Before these incidents, I used to think that I could “suspend” time, that it would wait for me till I wasn’t “too busy” to live out my dreams.
But now I see that I can’t afford to keep thinking this way. Time is a precious gift, one that can easily be lost or taken away from us at any moment.

TOO LATE FOR DREAMS?
Around the same time I bought my new wall clock, I was wrestling with a major career decision: Should I leave a stable, full-time job to focus on completing my PhD studies?
Some people thought I was out of my mind, pursuing “dreams” at this age and stage of my life. Some thought I was jeopardising my children's well-being.
I knew I wanted to pursue my studies, but I was terrified. What if the naysayers and doubters were right?

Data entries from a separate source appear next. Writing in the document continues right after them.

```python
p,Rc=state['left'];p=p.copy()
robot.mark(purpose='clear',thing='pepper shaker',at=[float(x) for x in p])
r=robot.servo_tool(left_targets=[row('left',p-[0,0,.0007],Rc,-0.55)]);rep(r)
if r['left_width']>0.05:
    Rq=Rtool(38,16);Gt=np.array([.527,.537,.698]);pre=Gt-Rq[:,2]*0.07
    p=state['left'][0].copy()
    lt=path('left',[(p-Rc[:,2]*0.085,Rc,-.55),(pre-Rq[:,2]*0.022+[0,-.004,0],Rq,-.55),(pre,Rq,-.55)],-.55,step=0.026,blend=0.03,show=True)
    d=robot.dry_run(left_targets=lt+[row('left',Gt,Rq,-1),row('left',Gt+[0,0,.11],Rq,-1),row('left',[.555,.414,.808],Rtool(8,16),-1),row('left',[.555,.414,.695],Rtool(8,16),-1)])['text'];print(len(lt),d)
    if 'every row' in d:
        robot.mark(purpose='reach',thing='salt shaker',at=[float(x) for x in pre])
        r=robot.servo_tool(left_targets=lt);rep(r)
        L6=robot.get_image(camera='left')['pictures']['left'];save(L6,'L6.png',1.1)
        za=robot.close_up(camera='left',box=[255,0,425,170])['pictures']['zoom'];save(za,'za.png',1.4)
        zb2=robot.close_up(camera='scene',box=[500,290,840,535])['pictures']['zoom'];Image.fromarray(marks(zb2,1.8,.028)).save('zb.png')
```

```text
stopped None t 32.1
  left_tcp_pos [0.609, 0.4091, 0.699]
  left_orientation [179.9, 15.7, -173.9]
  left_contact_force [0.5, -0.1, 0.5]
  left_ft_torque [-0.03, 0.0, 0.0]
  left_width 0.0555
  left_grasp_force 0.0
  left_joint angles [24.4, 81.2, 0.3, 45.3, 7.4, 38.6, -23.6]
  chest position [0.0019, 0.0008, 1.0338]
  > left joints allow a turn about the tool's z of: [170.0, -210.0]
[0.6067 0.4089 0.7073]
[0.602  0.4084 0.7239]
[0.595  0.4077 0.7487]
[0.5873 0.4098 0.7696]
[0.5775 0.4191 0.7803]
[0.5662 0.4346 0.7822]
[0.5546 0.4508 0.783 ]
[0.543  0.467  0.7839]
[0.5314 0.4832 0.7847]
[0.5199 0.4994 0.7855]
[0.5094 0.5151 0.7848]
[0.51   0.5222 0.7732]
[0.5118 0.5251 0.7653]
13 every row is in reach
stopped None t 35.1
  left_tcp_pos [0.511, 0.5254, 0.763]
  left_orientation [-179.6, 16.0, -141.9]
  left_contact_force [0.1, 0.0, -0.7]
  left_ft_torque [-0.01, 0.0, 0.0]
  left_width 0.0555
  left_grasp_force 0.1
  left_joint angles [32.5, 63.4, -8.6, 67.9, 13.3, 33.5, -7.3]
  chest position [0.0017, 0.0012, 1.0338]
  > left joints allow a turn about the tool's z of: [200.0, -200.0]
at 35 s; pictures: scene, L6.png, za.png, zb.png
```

I sought advice from a trusted mentor, who wisely told me we ought to be "strategic about the time and tasks" we have on Earth to fulfil the callings given to us.
That line shot right into my heart. The very next morning, I decided to take a leap of faith and leave my full-time position.
A few months on, I can say that it has been one of the most powerful decisions I’ve ever made in my life. I’m acutely aware of a renewed sense of purpose, not just in my career, but my life.
NO OVERTIME
Time is indeed costly – both literally and figuratively.
I know this well, but I still struggle with procrastination every day (“I’ll exercise when I have more time”, “I’ll clear out the storeroom later”). Most Sunday nights, I reflect on my past week and find myself wishing I had made better use of my time.
These days, when I look at my beautiful wall clock, I no longer resent myself for it. I see it now as a reminder of how precious and ephemeral time is.
I plan celebrations ahead of time, no matter how big or small. I’ve stopped rushing through my meals in front of my work laptop, instead taking time to enjoy and savour every bite.
Instead of squeezing them in where free pockets of time pop up, I schedule my new "non-negotiables" into my calendar – fitness time, couple time, one-on-one dates with my children.
I’ve been making it a point to schedule things just for me, too: Exploring a new genre of music or books, checking out new recipes, learning a new craft. Things that may not be “productive” but give me joy.
Of course, like any gift, we don’t have to appreciate time to its fullest, but if we’re prepared to waste it, we must also be prepared for the painful consequences.
For each of us, the clock is always ticking. Extra time is never given to us. We have to learn to take it – to make decisions and actions to choose ourselves and our loved ones.
And to you, dear reader, I hope you don’t have to buy an expensive clock of your own to appreciate this message. (Unless you want to, that is.)
Yvonne Kong-Ho is an associate faculty in a university. She is also pursuing PhD studies part-time.